Wien – "Schade, dass ihr keinen ethnischen Konflikt hattet. Sonst hätte euch die EU eine Mitgliedschaft angeboten." Für den Politologen Taras Kuzio von der George-Washington-Universität ist dies das zentrale Signal der EU an Kiew. Anders sei es nicht zu verstehen, dass den Westbalkan-Ländern eine EU-Mitgliedschaft in Aussicht gestellt, der Ukraine aber eine Beitrittsperspektive verweigert werde.

Ein Widerspruch der europäischen Politik, der sich in der Ukraine nach Ansicht des Experten fatal auswirken könnte: Um schwierige Reformen durchzuführen – etwa bei der Konsolidierung der parlamentarischen Demokratie und der Marktwirtschaft sowie beim Kampf gegen die Korruption –, brauche es eine "externe Karotte".

Das zeige die Erfahrung in Osteuropa und der Türkei, sagte Kuzio im Gespräch mit dem STANDARD. Notwendig sei daher "eine Art Formel", die Kiew langfristig eine offene Tür zeige.

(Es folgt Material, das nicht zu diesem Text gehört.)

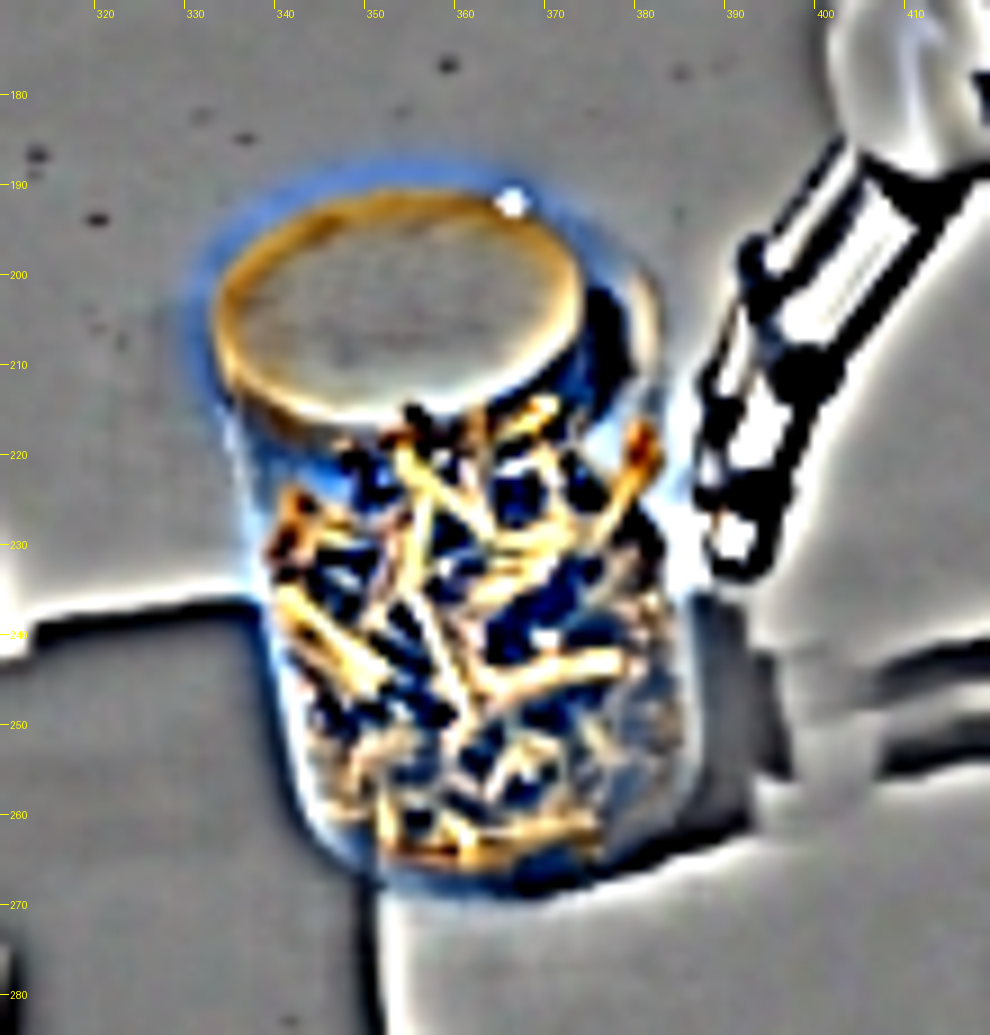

Sonst drohe auch eine Schwächung der reformorientierten Kräfte, etwa bei den Präsidentenwahlen 2009.

In der Ukraine selbst ist das Ziel des EU-Beitritts unumstritten – zur Zerreißprobe könnte hingegen die angestrebte Nato-Mitgliedschaft werden, glaubt Dmitri Trenin vom Carnegie-Zentrum in Moskau. Wie Kuzio und weitere Experten wird er heute, Donnerstag, bei der Konferenz "Die Schlacht um die Ukraine" des Österreichischen Instituts für Internationale Politik (OIIP) und der Marshall Foundation über den Einfluss der EU, der USA und Russlands auf die ehemalige Sowjet-Republik diskutieren.

Russland erkenne die Unabhängigkeit der Ukraine grundsätzlich an, betont Trenin – die Krise um die Gaspreise zwischen Moskau und Kiew Anfang des Jahres habe dies deutlich gezeigt. Ein Beitritt zu dem als anti-russisch angesehenen transatlantischen Militärbündnis hingegen könnte eine "massive russischen Intervention" provozieren mit dem Ziel, die Mitgliedschaft zu verhindern.

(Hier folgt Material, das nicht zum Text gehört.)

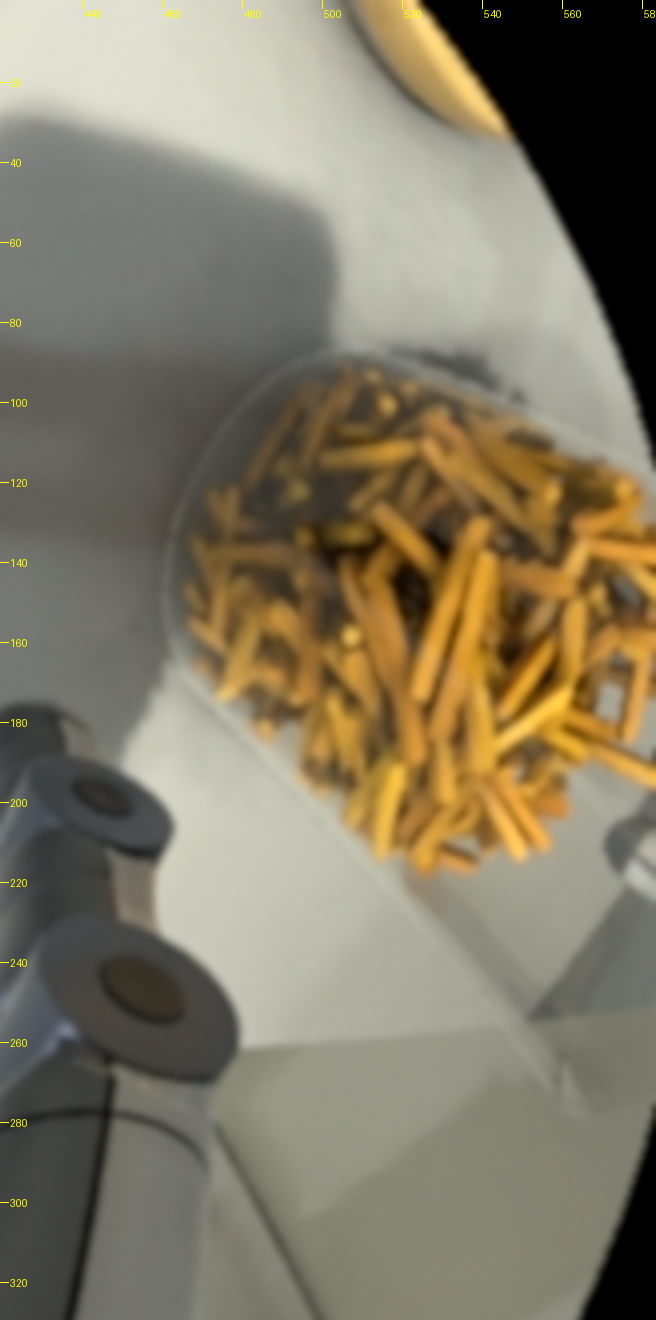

Diejenigen in Russland, die eine Nato-Mitgliedschaft der Ukraine "als Übertretung der roten Linie sehen", seien in den obersten Rängen der russischen Politik stark vertreten, betont der Experte.

Sie würden dann etwa jene politischen Kräfte in der Ukraine unterstützen, die einen Nato- Beitritt ablehnen. Dazu gehört vor allem die "Partei der Regionen" von Ex-Ministerpräsident Viktor Janukowitsch, der im Herbst 2004 die Präsidentenwahlen gegen das heutige Staatsoberhaupt Viktor Juschtschenko verloren, bei den Parlamentswahlen im März aber die meisten Stimmen bekommen hatte.

Da die Mehrheit der Ukrainer eine Nato-Mitgliedschaft nicht befürworte, seien "weit reichende Spannungen" vorprogrammiert, welche die Spaltung des Landes in Befürworter und Gegner der Westintegration vertiefen und den notwendigen Reformprozess überlagern würden, glaubt Trenin. Zumal die Ukraine auch zwei Monate nach den Wahlen noch keine Regierung hat und die zukünftige Führung wenig stabil sein werde.